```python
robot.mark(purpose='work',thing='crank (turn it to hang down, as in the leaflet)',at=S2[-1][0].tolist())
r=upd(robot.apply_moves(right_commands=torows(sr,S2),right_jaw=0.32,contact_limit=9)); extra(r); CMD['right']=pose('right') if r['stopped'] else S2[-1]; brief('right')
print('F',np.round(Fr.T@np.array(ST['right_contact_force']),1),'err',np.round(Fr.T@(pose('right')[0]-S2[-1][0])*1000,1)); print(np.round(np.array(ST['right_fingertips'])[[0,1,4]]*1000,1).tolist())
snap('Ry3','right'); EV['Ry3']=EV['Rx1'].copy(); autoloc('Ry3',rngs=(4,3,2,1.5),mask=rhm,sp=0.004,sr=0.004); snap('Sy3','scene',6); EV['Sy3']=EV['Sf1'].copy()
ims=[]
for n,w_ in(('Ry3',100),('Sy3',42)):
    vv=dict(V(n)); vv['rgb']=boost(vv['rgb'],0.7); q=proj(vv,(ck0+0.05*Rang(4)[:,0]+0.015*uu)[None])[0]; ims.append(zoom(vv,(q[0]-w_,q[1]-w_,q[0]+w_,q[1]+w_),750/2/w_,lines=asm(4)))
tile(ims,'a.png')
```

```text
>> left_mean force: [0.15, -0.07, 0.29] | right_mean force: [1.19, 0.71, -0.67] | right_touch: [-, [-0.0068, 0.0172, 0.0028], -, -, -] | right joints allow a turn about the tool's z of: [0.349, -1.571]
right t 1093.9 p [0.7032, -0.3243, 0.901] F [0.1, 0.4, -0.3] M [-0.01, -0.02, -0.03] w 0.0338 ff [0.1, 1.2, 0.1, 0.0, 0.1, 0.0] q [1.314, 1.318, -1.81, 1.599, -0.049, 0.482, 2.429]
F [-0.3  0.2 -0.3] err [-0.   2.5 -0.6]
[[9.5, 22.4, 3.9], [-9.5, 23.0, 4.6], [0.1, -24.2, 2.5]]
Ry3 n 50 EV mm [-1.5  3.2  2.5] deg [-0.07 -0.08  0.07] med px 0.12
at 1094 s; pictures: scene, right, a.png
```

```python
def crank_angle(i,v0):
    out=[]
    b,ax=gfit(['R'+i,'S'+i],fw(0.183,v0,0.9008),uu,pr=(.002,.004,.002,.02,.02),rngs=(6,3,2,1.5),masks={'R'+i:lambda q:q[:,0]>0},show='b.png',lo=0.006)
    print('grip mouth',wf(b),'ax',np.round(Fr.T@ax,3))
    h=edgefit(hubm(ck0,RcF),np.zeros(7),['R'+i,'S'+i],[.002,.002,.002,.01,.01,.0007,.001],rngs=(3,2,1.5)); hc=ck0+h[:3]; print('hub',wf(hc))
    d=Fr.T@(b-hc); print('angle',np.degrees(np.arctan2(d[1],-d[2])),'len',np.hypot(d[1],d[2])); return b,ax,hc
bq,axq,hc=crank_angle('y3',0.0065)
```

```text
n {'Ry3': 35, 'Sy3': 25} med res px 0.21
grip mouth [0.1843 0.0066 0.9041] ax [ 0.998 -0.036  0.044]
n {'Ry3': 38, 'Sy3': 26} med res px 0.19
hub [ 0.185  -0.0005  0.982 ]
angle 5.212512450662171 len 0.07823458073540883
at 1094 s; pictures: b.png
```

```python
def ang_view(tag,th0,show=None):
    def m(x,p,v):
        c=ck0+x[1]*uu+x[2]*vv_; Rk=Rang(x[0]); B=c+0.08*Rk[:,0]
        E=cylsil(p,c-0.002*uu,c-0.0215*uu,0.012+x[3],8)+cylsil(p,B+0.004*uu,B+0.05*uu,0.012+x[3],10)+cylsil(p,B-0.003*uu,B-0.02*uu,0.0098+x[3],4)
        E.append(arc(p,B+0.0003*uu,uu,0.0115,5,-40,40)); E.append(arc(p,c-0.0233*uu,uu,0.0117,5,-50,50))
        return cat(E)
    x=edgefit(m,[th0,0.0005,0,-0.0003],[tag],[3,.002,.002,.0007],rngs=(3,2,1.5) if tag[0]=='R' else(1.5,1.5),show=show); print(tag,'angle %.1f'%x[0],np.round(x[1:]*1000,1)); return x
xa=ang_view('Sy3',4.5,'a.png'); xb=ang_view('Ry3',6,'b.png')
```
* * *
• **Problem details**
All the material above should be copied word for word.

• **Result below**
```python
robot.mark(purpose='work',thing='crank (turn it to hang down, as in the leaflet)',at=S2[-1][0].tolist())
r=upd(robot.apply_moves(right_commands=torows(sr,S2),right_jaw=0.32,contact_limit=9)); extra(r); CMD['right']=pose('right') if r['stopped'] else S2[-1]; brief('right')
print('F',np.round(Fr.T@np.array(ST['right_contact_force']),1),'err',np.round(Fr.T@(pose('right')[0]-S2[-1][0])*1000,1)); print(np.round(np.array(ST['right_fingertips'])[[0,1,4]]*1000,1).tolist())
snap('Ry3','right'); EV['Ry3']=EV['Rx1'].copy(); autoloc('Ry3',rngs=(4,3,2,1.5),mask=rhm,sp=0.004,sr=0.004); snap('Sy3','scene',6); EV['Sy3']=EV['Sf1'].copy()
ims=[]
for n,w_ in(('Ry3',100),('Sy3',42)):
    vv=dict(V(n)); vv['rgb']=boost(vv['rgb'],0.7); q=proj(vv,(ck0+0.05*Rang(4)[:,0]+0.015*uu)[None])[0]; ims.append(zoom(vv,(q[0]-w_,q[1]-w_,q[0]+w_,q[1]+w_),750/2/w_,lines=asm(4)))
tile(ims,'a.png')
```

```text
>> left_mean force: [0.15, -0.07, 0.29] | right_mean force: [1.19, 0.71, -0.67] | right_touch: [-, [-0.0068, 0.0172, 0.0028], -, -, -] | right joints allow a turn about the tool's z of: [0.349, -1.571]
right t 1093.9 p [0.7032, -0.3243, 0.901] F [0.1, 0.4, -0.3] M [-0.01, -0.02, -0.03] w 0.0338 ff [0.1, 1.2, 0.1, 0.0, 0.1, 0.0] q [1.314, 1.318, -1.81, 1.599, -0.049, 0.482, 2.429]
F [-0.3  0.2 -0.3] err [-0.   2.5 -0.6]
[[9.5, 22.4, 3.9], [-9.5, 23.0, 4.6], [0.1, -24.2, 2.5]]
Ry3 n 50 EV mm [-1.5  3.2  2.5] deg [-0.07 -0.08  0.07] med px 0.12
at 1094 s; pictures: scene, right, a.png
```

```python
def crank_angle(i,v0):
    out=[]
    b,ax=gfit(['R'+i,'S'+i],fw(0.183,v0,0.9008),uu,pr=(.002,.004,.002,.02,.02),rngs=(6,3,2,1.5),masks={'R'+i:lambda q:q[:,0]>0},show='b.png',lo=0.006)
    print('grip mouth',wf(b),'ax',np.round(Fr.T@ax,3))
    h=edgefit(hubm(ck0,RcF),np.zeros(7),['R'+i,'S'+i],[.002,.002,.002,.01,.01,.0007,.001],rngs=(3,2,1.5)); hc=ck0+h[:3]; print('hub',wf(hc))
    d=Fr.T@(b-hc); print('angle',np.degrees(np.arctan2(d[1],-d[2])),'len',np.hypot(d[1],d[2])); return b,ax,hc
bq,axq,hc=crank_angle('y3',0.0065)
```

```text
n {'Ry3': 35, 'Sy3': 25} med res px 0.21
grip mouth [0.1843 0.0066 0.9041] ax [ 0.998 -0.036  0.044]
n {'Ry3': 38, 'Sy3': 26} med res px 0.19
hub [ 0.185  -0.0005  0.982 ]
angle 5.212512450662171 len 0.07823458073540883
at 1094 s; pictures: b.png
```

```python
def ang_view(tag,th0,show=None):
    def m(x,p,v):
        c=ck0+x[1]*uu+x[2]*vv_; Rk=Rang(x[0]); B=c+0.08*Rk[:,0]
        E=cylsil(p,c-0.002*uu,c-0.0215*uu,0.012+x[3],8)+cylsil(p,B+0.004*uu,B+0.05*uu,0.012+x[3],10)+cylsil(p,B-0.003*uu,B-0.02*uu,0.0098+x[3],4)
        E.append(arc(p,B+0.0003*uu,uu,0.0115,5,-40,40)); E.append(arc(p,c-0.0233*uu,uu,0.0117,5,-50,50))
        return cat(E)
    x=edgefit(m,[th0,0.0005,0,-0.0003],[tag],[3,.002,.002,.0007],rngs=(3,2,1.5) if tag[0]=='R' else(1.5,1.5),show=show); print(tag,'angle %.1f'%x[0],np.round(x[1:]*1000,1)); return x
xa=ang_view('Sy3',4.5,'a.png'); xb=ang_view('Ry3',6,'b.png')
```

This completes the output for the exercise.